Gene Collier, Tribune News Service
Bumped off the national stage by Vladimir Putin’s swelling atrocities in Ukraine, a potentially devastating legal filing last week by the House Select Committee on the Jan. 6 attack got lost in its own arrhythmic soundtrack.
You might not even have heard that it was the closest thing yet to a road map for the Department of Justice to nail the 45th president with criminal wrongdoing, just in case it missed the criminality he flaunted in plain sight on Jan. 6, 2021, and in the months leading up to the riot at the US Capitol.
The filing in US District Court appeals for access to a ream of emails to and from discredited law professor John Eastman, supposed Trump counsel and author of a DIY handbook on how to overthrow the 2020 election. The evidence presented in the appeal provides, according to the committee, “at minimum, a good-faith basis for concluding that President Trump has violated federal law” in that he “obstructed, influenced, impeded, or attempted to obstruct, influence, or impede an official proceeding of the United States and did so corruptly.”
It somehow took the committee some 550 interviews to reach this conclusion despite Donald Trump doing it all in broad daylight (and on television — “If you don’t fight like hell ... ”). The significance is in the legal point:
“For the first time the committee lays out a legal theory and lists the evidence for charging Trump with crimes,” Barbara McQuade, the University of Michigan law professor and former U.S. attorney, told PolitiFact. “Under this theory, it is unnecessary to show that Trump conspired with the Jan. 6 rioters, only that he pressured Mike Pence to abuse his power to certify the election results.”

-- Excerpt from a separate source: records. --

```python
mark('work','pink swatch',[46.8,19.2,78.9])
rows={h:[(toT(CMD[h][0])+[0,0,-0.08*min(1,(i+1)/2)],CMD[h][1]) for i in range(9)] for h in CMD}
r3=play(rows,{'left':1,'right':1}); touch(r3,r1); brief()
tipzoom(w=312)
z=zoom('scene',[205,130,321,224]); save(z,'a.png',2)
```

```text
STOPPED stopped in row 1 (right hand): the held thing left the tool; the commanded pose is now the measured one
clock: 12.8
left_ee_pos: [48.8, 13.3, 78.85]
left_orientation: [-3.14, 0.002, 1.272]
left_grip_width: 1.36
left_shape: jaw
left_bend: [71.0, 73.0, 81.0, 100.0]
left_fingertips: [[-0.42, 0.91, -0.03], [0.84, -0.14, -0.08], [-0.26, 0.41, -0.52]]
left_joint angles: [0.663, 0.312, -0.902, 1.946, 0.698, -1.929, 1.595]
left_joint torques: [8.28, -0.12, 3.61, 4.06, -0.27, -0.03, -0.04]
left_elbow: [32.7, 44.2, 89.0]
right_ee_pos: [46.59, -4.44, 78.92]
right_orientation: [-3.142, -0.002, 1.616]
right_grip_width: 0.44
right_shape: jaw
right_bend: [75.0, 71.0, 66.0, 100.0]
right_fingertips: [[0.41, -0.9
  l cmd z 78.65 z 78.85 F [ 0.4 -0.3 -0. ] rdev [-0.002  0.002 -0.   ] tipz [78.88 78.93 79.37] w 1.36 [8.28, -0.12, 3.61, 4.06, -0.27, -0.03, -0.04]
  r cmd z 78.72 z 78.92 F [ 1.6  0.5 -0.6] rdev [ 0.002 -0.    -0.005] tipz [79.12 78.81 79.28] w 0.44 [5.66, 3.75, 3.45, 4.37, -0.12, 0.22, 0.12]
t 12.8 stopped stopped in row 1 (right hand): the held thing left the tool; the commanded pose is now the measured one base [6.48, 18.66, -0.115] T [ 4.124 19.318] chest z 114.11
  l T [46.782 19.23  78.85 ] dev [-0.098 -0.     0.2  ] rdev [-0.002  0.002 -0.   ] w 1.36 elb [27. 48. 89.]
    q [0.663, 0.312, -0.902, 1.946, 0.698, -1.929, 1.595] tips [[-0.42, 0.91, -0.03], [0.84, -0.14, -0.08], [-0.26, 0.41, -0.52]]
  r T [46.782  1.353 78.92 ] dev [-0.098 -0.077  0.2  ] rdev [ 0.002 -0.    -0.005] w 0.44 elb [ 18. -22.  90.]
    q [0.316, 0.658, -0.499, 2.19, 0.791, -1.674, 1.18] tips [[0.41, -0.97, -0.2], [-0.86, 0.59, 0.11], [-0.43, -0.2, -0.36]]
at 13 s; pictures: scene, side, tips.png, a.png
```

This, too, is not exactly a heavy lift, because Trump did in fact, and again in plain sight, say that all Pence had to do was exactly what he was not allowed to do and “WE WIN!” Though the committee has promised a full theatrical springtime of hot testimony on these issues (Ivanka Trump? I’d say 50-1), the real issue is whether the Department of Justice will go after the former president criminally. Attorney General Merrick Garland has indicated that he’ll follow the evidence wherever it leads and that no one is above the law — and it would be perfectly nifty if there were any indication he actually means it.
Otherwise, the primary purpose of what the Jan. 6 committee put into the record last week was to demonstrate, perhaps to the highest degree yet, that Trump can sustain a lie regardless of who calls him on it.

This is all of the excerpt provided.